A revolutionary cancer treatment could transform autoimmune disease (Ars Technica RSS)
CAR T cell therapy, originally approved to treat blood cancers in 2017, is now being tested in hundreds of clinical trials for autoimmune conditions like multiple sclerosis, lupus, and Graves’ disease, with the goal of essentially resetting the immune system.

Why trust is a big question at the Elon Musk-OpenAI trial (Techcrunch RSS)
Lawyers for Elon Musk and OpenAI have made their closing arguments, and the trial has crystallized around a fundamental question: can Sam Altman be trusted?

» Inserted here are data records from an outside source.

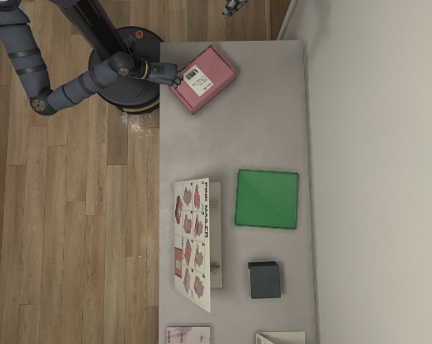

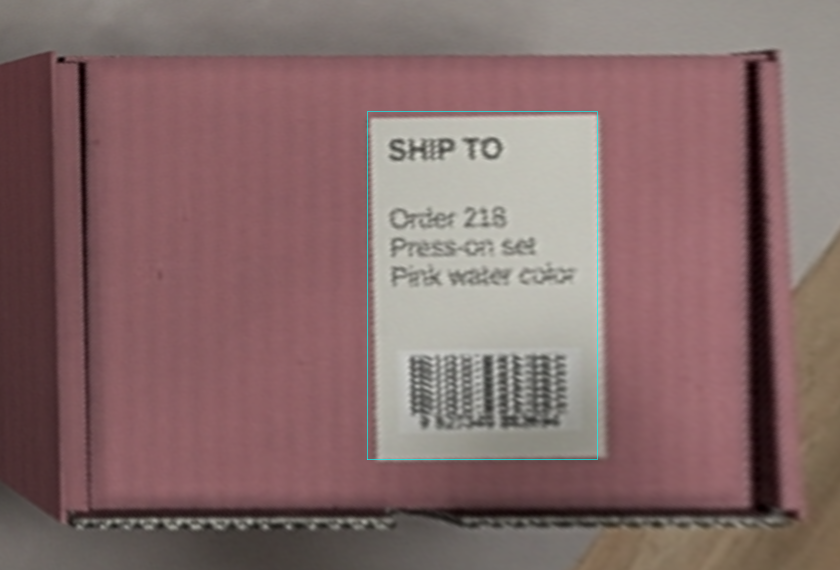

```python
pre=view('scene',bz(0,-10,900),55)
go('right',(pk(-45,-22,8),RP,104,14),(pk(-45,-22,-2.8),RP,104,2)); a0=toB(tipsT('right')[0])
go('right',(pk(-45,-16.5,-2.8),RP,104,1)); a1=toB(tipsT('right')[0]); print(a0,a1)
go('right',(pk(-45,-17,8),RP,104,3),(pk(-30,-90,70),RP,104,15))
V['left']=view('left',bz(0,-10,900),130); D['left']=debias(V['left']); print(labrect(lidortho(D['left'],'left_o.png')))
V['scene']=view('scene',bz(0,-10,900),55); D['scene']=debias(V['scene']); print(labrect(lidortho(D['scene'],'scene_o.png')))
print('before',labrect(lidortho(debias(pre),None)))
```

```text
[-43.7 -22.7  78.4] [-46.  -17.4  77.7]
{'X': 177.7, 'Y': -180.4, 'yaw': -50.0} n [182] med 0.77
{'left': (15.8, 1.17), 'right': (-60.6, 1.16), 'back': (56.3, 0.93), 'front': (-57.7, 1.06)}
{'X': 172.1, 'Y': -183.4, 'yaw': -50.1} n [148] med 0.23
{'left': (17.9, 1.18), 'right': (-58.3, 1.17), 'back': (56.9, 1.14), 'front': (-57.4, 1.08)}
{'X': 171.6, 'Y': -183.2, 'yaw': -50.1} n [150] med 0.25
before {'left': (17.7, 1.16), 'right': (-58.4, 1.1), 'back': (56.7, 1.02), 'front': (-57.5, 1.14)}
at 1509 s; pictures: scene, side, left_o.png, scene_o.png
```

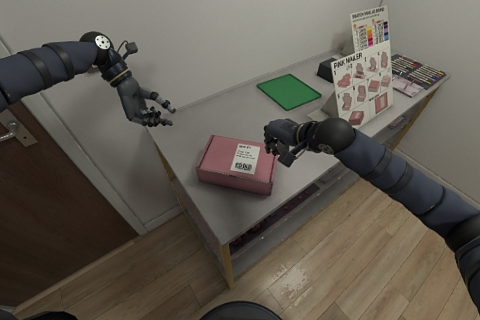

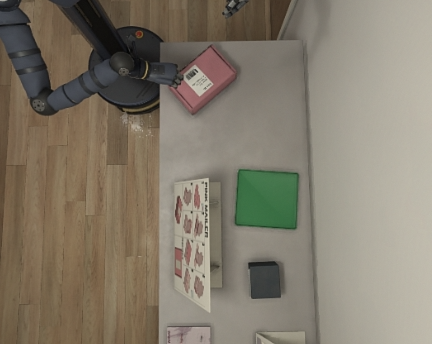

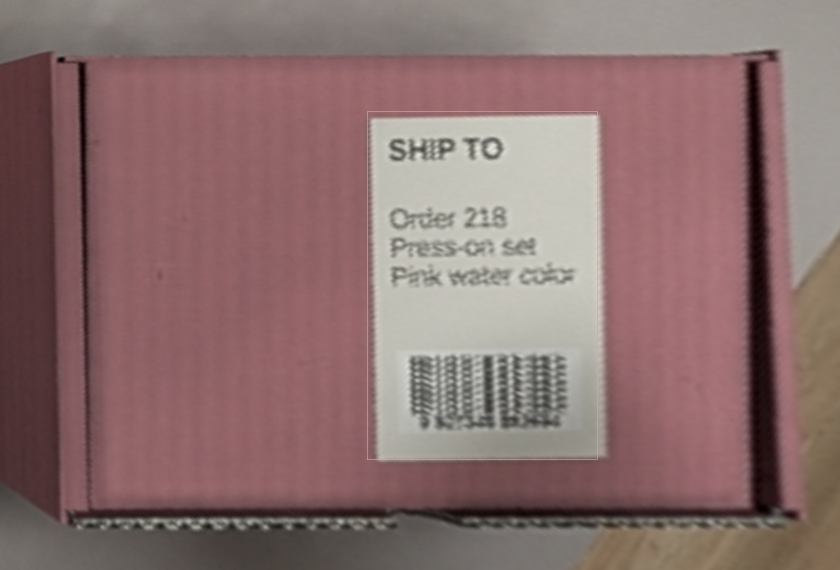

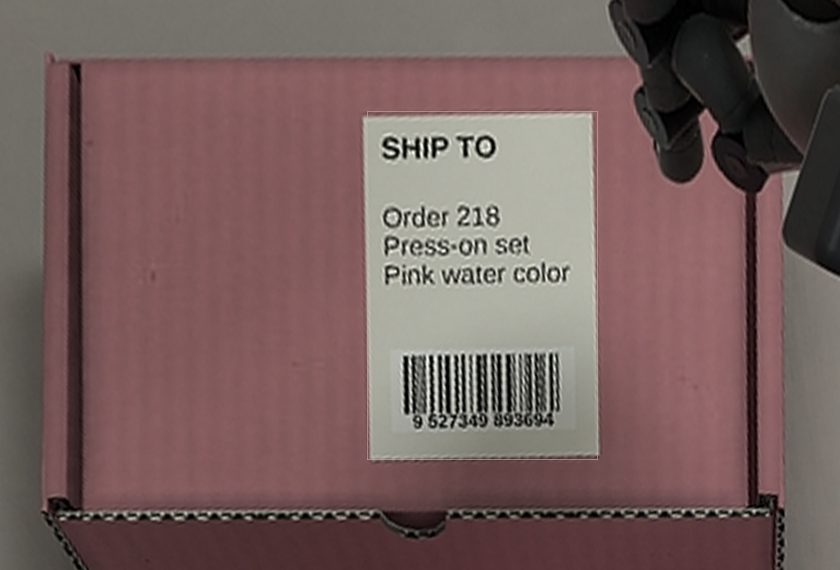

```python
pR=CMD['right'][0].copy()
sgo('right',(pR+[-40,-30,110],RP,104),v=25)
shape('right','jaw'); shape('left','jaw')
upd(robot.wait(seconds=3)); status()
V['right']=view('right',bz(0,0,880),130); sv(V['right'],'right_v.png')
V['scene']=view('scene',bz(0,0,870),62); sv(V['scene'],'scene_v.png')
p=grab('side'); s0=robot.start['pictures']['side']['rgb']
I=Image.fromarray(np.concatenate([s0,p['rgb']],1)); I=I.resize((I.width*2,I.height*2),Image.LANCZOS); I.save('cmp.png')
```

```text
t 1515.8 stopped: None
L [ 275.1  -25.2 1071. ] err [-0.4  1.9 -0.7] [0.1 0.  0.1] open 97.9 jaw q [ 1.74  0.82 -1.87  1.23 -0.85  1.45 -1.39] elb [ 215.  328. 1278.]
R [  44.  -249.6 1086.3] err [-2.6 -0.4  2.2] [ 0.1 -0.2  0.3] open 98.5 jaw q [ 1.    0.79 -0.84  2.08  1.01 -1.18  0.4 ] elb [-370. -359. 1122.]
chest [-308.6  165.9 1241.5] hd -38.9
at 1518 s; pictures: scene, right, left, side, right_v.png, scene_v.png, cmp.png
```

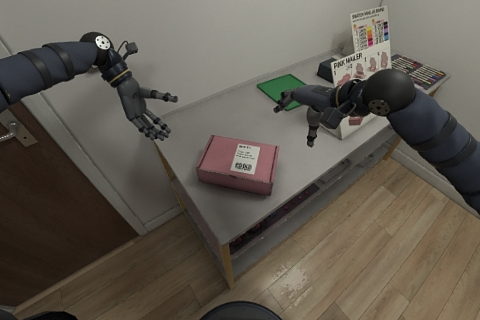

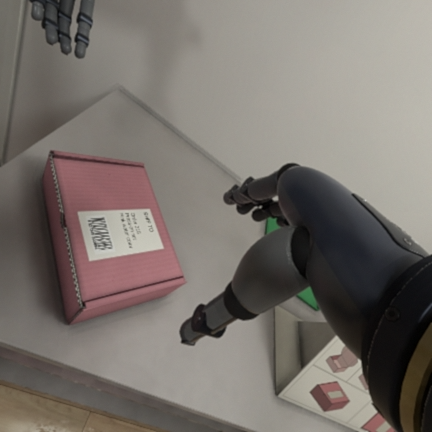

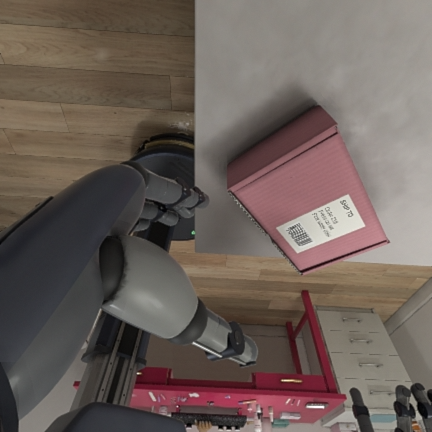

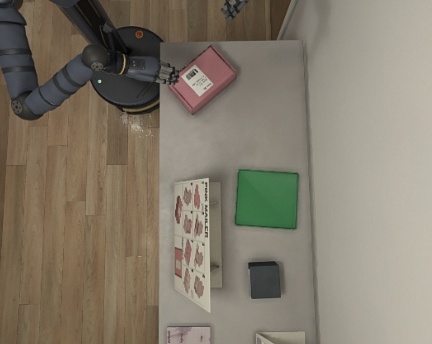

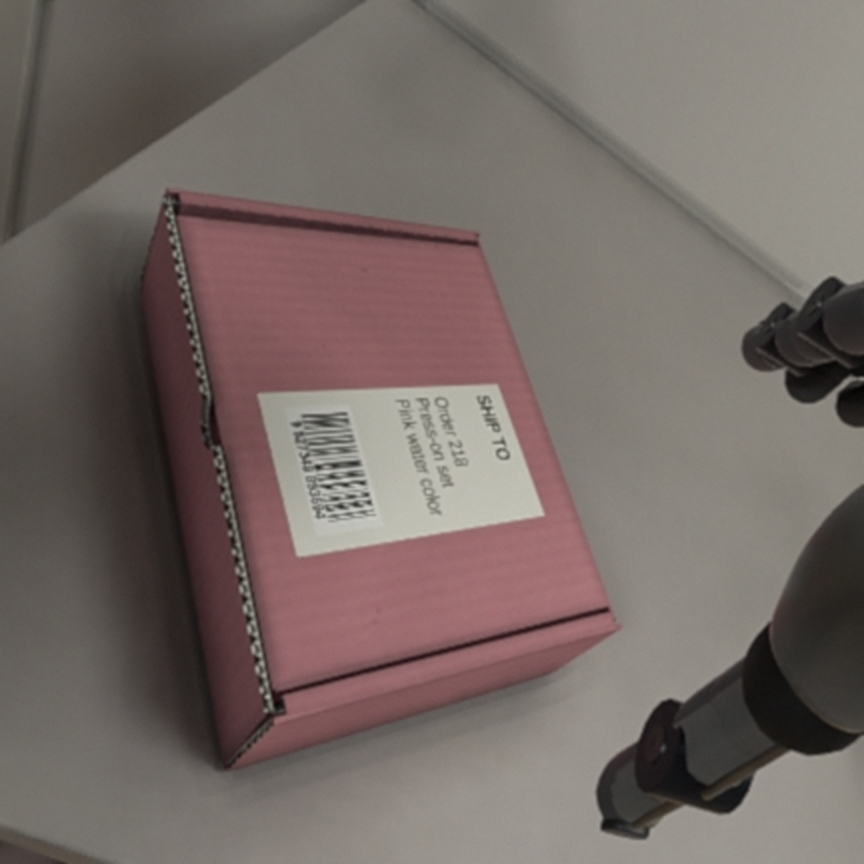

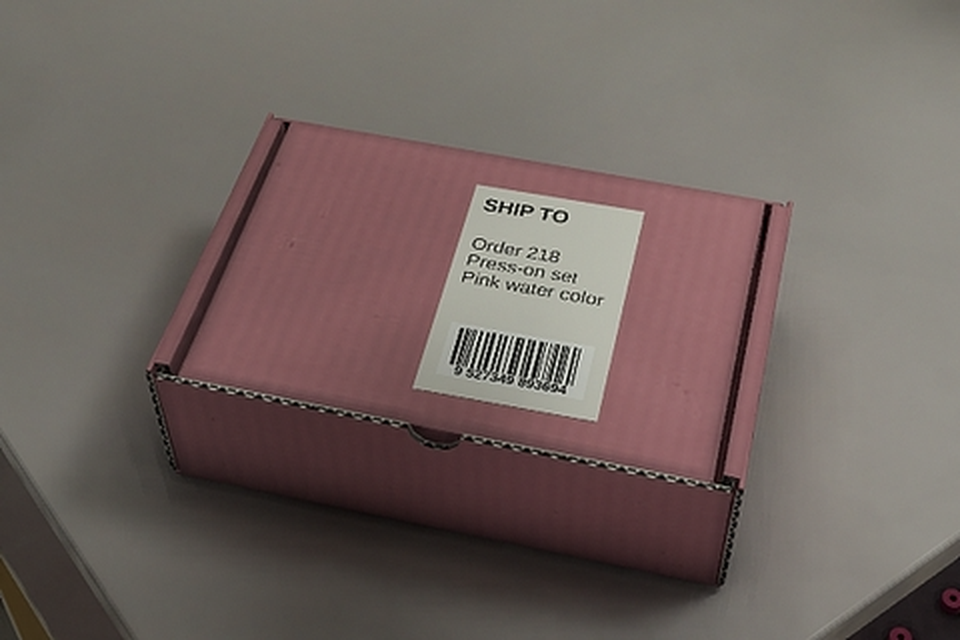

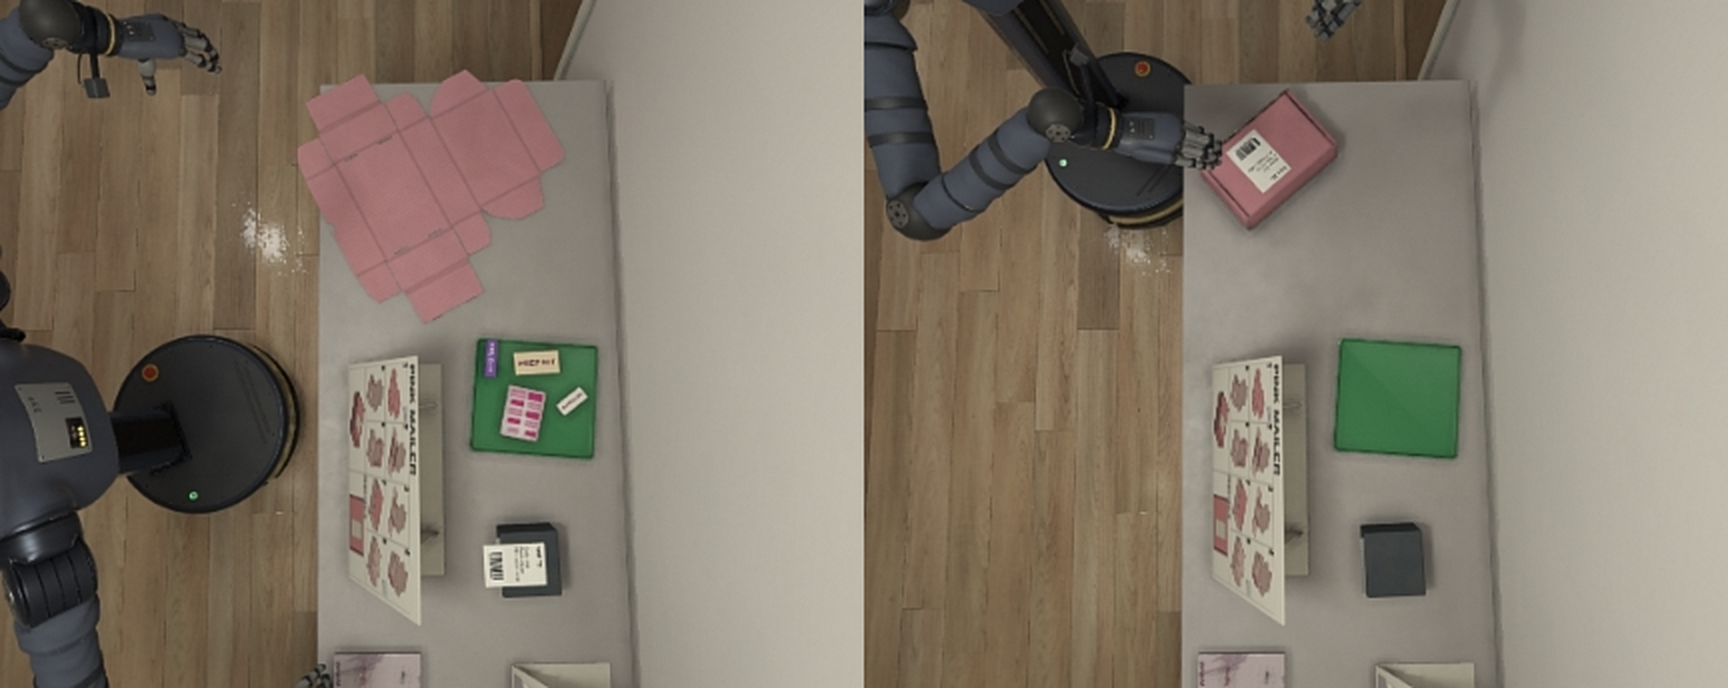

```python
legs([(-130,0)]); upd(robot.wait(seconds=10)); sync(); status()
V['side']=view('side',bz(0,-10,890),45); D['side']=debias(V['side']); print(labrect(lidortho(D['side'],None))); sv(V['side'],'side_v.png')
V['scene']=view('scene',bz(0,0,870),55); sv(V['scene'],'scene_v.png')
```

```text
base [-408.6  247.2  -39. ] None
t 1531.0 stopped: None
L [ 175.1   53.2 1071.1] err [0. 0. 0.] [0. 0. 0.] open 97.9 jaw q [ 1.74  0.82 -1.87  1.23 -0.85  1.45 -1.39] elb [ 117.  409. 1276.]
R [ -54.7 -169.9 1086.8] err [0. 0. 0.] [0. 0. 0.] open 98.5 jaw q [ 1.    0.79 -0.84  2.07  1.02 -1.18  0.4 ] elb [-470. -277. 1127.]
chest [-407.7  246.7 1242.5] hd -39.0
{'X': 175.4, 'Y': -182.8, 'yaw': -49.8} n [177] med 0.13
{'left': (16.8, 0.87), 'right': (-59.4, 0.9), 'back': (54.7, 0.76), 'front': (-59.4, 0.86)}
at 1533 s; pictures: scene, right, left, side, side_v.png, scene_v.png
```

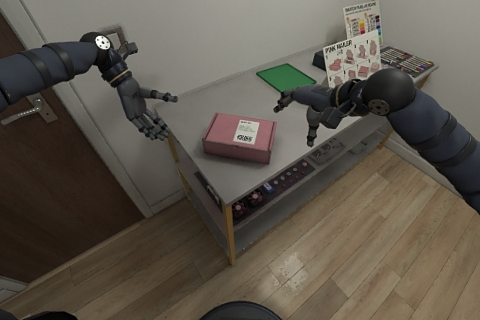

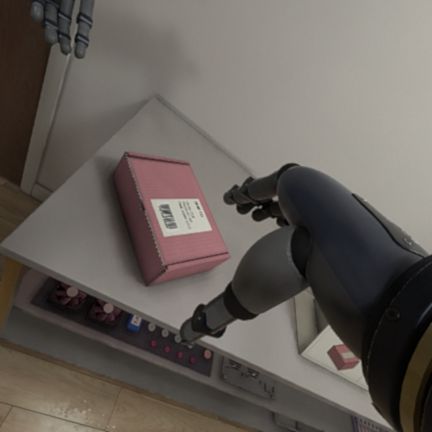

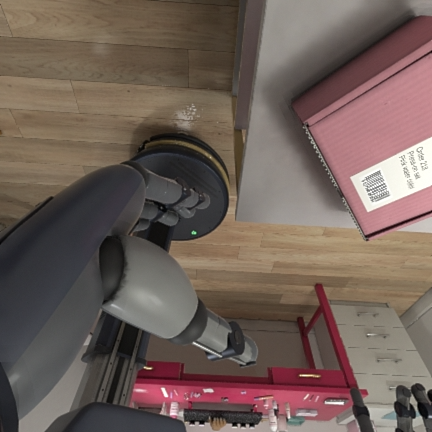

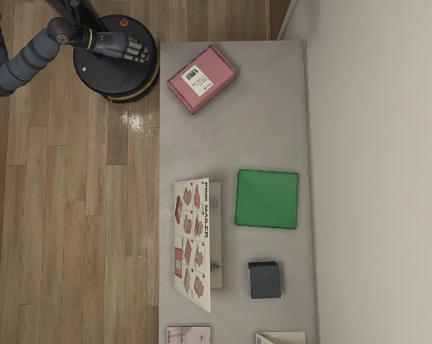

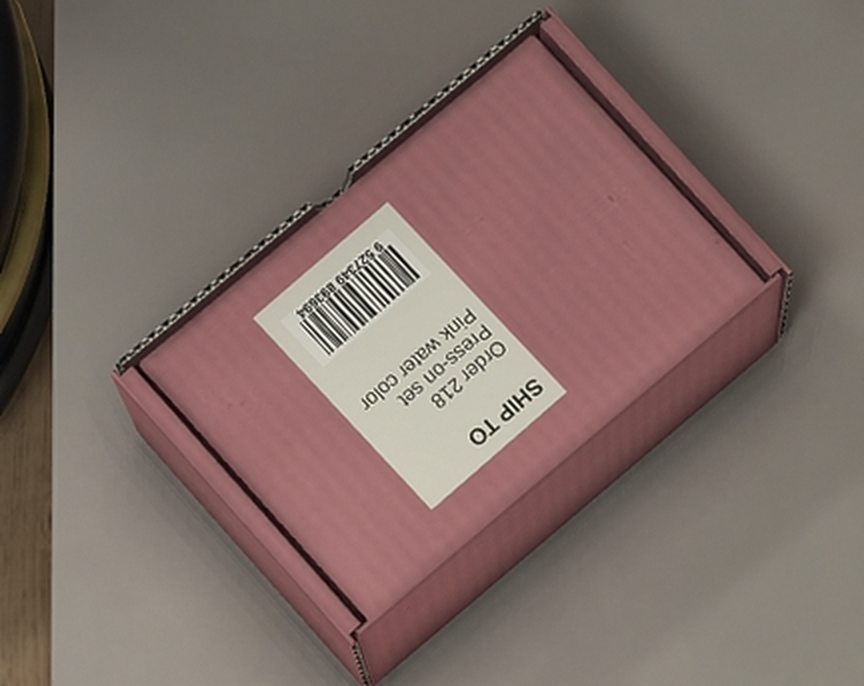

Journalists note this extends beyond Altman to all private AI labs, where there is little public visibility into operations.

The Clarity Act took a step forward: State of Crypto (Coindesk RSS)
The Senate Banking Committee advanced the Clarity Act crypto market structure bill with a bipartisan 15-9 vote, with two Democrats joining Republicans, bringing the legislation a step closer to passage into law.

University of Arizona students boo Eric Schmidt’s AI cheerleading during commencement (The Verge RSS)
Former Google CEO Eric Schmidt faced audible pushback from University of Arizona graduates during a commencement speech promoting AI, with students also booing over unrelated sexual assault allegations against him.

Justin Sun-Led Liberland Micronation Awards Ethereum Founder Vitalik Buterin Its Top Honor (Decrypt RSS)
Liberland, a micronation founded by Justin Sun, awarded Ethereum co-founder Vitalik Buterin its highest honor in a ceremony that also featured a Bitcoin donation, highlighting Buterin’s continued influence in the broader crypto world.


📚 Mind Break

Théo Leoni
Théo Leoni is a Belgian footballer who plays as a midfielder for French Ligue 2 club Reims.